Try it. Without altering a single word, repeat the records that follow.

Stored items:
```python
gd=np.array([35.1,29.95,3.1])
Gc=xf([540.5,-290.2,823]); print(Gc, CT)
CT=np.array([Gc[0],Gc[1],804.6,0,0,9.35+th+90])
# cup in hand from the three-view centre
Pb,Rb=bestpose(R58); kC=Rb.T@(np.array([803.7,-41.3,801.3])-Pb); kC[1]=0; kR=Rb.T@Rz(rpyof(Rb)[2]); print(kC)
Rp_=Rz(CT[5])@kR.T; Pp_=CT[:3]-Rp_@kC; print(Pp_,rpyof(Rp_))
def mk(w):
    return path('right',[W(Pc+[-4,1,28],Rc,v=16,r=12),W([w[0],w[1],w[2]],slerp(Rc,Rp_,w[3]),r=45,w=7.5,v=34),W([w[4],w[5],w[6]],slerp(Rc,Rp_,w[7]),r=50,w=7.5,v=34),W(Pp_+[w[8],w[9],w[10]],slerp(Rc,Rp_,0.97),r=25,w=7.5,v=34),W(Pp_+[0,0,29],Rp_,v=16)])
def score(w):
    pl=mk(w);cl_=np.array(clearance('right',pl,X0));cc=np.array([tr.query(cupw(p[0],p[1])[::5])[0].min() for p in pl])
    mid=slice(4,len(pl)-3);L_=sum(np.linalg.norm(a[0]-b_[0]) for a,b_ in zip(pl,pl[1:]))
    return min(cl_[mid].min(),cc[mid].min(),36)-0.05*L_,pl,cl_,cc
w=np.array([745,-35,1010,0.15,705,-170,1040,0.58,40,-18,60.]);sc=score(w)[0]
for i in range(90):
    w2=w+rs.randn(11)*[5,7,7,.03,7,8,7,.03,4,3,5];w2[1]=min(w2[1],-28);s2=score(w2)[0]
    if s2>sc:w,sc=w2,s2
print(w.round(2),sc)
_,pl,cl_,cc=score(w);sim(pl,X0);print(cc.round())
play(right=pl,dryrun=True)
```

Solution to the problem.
```python
gd=np.array([35.1,29.95,3.1])
Gc=xf([540.5,-290.2,823]); print(Gc, CT)
CT=np.array([Gc[0],Gc[1],804.6,0,0,9.35+th+90])
# cup in hand from the three-view centre
Pb,Rb=bestpose(R58); kC=Rb.T@(np.array([803.7,-41.3,801.3])-Pb); kC[1]=0; kR=Rb.T@Rz(rpyof(Rb)[2]); print(kC)
Rp_=Rz(CT[5])@kR.T; Pp_=CT[:3]-Rp_@kC; print(Pp_,rpyof(Rp_))
def mk(w):
    return path('right',[W(Pc+[-4,1,28],Rc,v=16,r=12),W([w[0],w[1],w[2]],slerp(Rc,Rp_,w[3]),r=45,w=7.5,v=34),W([w[4],w[5],w[6]],slerp(Rc,Rp_,w[7]),r=50,w=7.5,v=34),W(Pp_+[w[8],w[9],w[10]],slerp(Rc,Rp_,0.97),r=25,w=7.5,v=34),W(Pp_+[0,0,29],Rp_,v=16)])
def score(w):
    pl=mk(w);cl_=np.array(clearance('right',pl,X0));cc=np.array([tr.query(cupw(p[0],p[1])[::5])[0].min() for p in pl])
    mid=slice(4,len(pl)-3);L_=sum(np.linalg.norm(a[0]-b_[0]) for a,b_ in zip(pl,pl[1:]))
    return min(cl_[mid].min(),cc[mid].min(),36)-0.05*L_,pl,cl_,cc
w=np.array([745,-35,1010,0.15,705,-170,1040,0.58,40,-18,60.]);sc=score(w)[0]
for i in range(90):
    w2=w+rs.randn(11)*[5,7,7,.03,7,8,7,.03,4,3,5];w2[1]=min(w2[1],-28);s2=score(w2)[0]
    if s2>sc:w,sc=w2,s2
print(w.round(2),sc)
_,pl,cl_,cc=score(w);sim(pl,X0);print(cc.round())
play(right=pl,dryrun=True)
```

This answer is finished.